Los crucifijos inacabables
Más de un 96% del conjunto internacional de armenios cree en Dios, concretamente en la Iglesia apostólica armenia. Con este porcentaje se podría tratar de calcular la cantidad de crucifijos que cuelgan sobre el pecho de los armenios, prueba de ello son Nora y sus nietos, también Narine y su marido, y así muchos de ellos.
También los jachkars, que fuera de Armenia, adornan parques y plazas de muchas ciudades del mundo, trayendo un trozo de este país a todas partes. Estas cruces de piedra enormes, talladas con cada infinidad de detalles y símbolos antiguos, son más que una decoración para las comunidades armenias de la diáspora, son un punto de encuentro y una piedra angular en la vida de los armenios. En España, adornan ciudades como Madrid, Barcelona, San Sebastián, Málaga o Alicante, toda una declaración de intenciones para las vastas comunidades armenias que habitan en estos territorios.
La relación de los armenios con el cristianismo no es precisamente nueva, de hecho fue el primer estado en reconocer esta religión como oficial en el año 301 d. C, setenta y nueve años antes que Roma con el decreto del emperador Teodosio. Desde entonces, allá donde haya habido un armenio, no ha faltado una iglesia. Quizás, la clave de la supervivencia y en muchos casos de la persecución de los armenios en su propia tierra y fuera de ella, haya sido su fe. Una fe tan dura como las cruces de piedra, tan alta como las montañas y tan suya como de nadie. Decía Lord Byron que “el armenio es la única lengua para hablar con Dios”, y es que en fe, un bien impagable con dinero, este pueblo es el ganador.

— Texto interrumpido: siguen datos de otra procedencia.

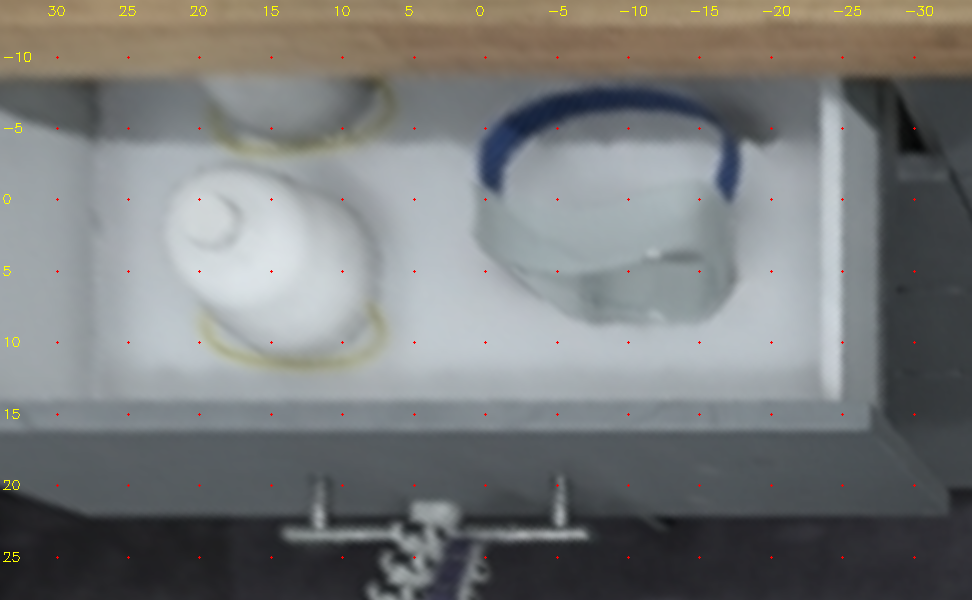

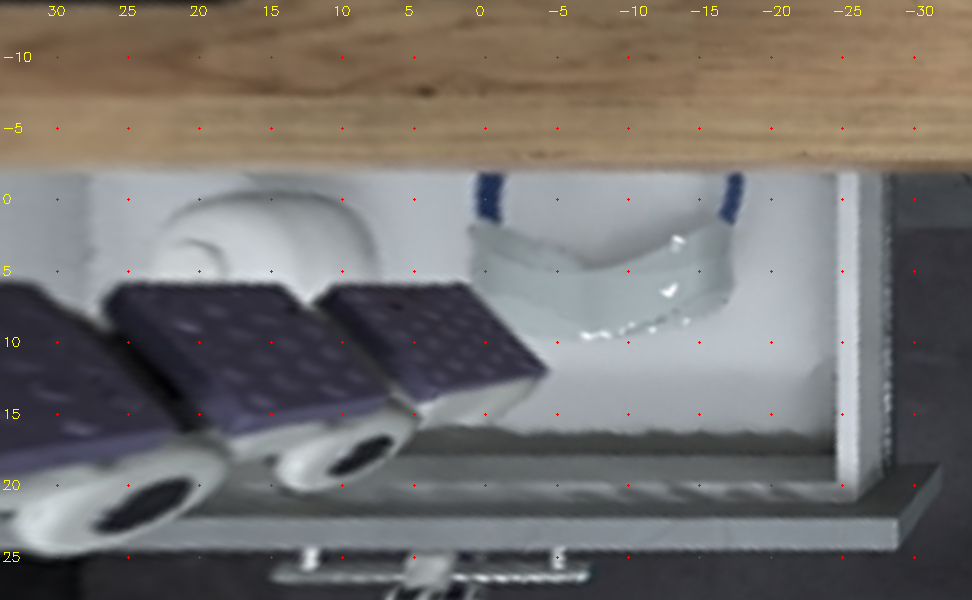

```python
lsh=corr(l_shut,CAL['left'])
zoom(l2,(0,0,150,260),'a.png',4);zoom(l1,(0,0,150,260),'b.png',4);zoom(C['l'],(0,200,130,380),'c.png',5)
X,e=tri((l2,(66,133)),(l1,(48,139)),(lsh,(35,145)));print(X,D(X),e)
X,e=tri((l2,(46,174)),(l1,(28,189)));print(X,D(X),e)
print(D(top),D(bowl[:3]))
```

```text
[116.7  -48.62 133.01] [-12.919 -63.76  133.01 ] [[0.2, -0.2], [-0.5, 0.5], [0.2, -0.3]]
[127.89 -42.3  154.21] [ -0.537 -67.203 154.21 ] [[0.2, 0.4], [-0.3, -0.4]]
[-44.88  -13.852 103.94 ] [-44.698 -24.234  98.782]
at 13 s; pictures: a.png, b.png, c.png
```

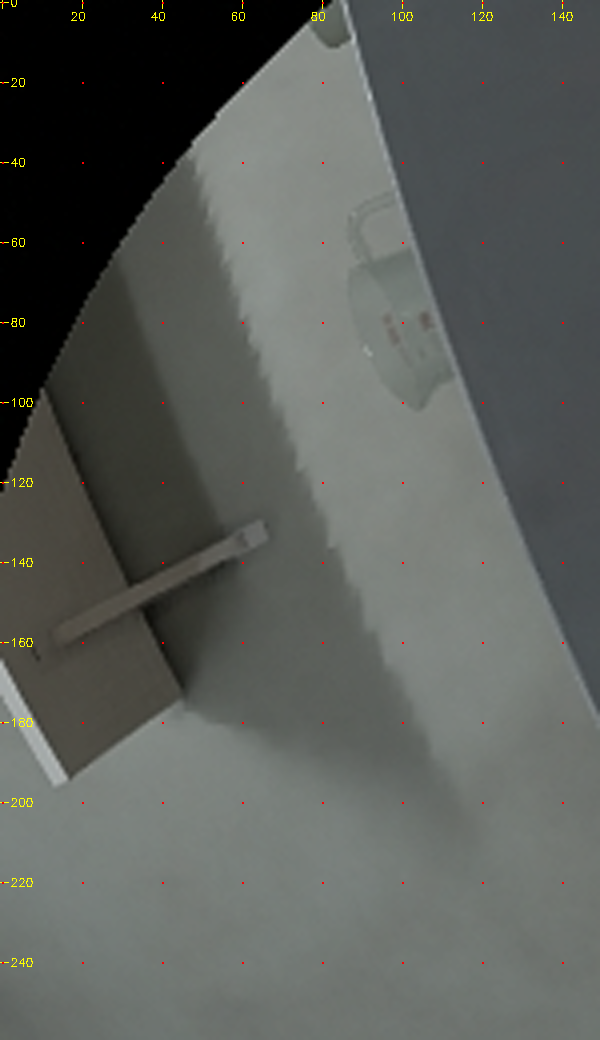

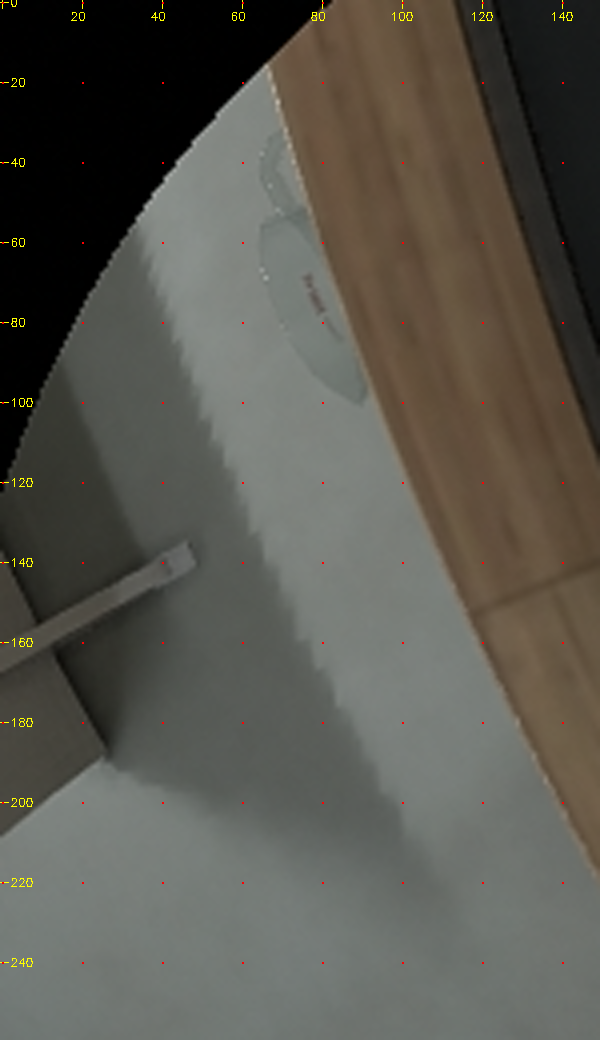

Una fe que aúna a la diversa diáspora armenia, más de nueve millones repartidos por todo el mundo, teniendo gran relevancia en países como Estados Unidos, Francia, Rusia, Argentina o Brasil. Por contra, alrededor de tres millones de armenios son los que quedan en la disputada y pequeña tierra que queda en el corazón del Cáucaso. Un diáspora unificada pero con vastas diferencias, segundas o terceras generaciones de supervivientes del genocidio, desplazados de guerras modernas como la de Siria, que componían a su vez ascendencia armenia asentada allí escapando de las matanzas otomanas, incluso aquellos que tuvieron que exiliarse en los últimos 30 años, después de la profunda crisis económica y política en la que se sumió el país tras el desplome del sistema soviético y la primera guerra de Artsaj. Todos ellos componen un mosaico diverso y amplio con una misma identidad, con una misma raíz.
La guerra se ha llevado las esperanzas de todo un pueblo, ha dejado huérfanos de espíritu a muchos y ha provocado un sinfín de preguntas que enturbian el futuro de Armenia y Artsaj, pero de todo este relato hay una única idea clara: el pueblo armenio nunca dejará de existir.
En la historia, a pesar de los intentos de aniquilación y exterminio de este pueblo, a pesar del silencio y la ineficacia de los agentes internacionales, siempre ha habido armenios con una misma raíz y repartidos como semillas por todo el mundo. Por ende, el futuro de Armenia podrá ser complicado pero el del pueblo armenio no lo es. Mientras quede la memoria para tejer la historia desde el lado olvidado, siempre habrá esperanza para un pueblo.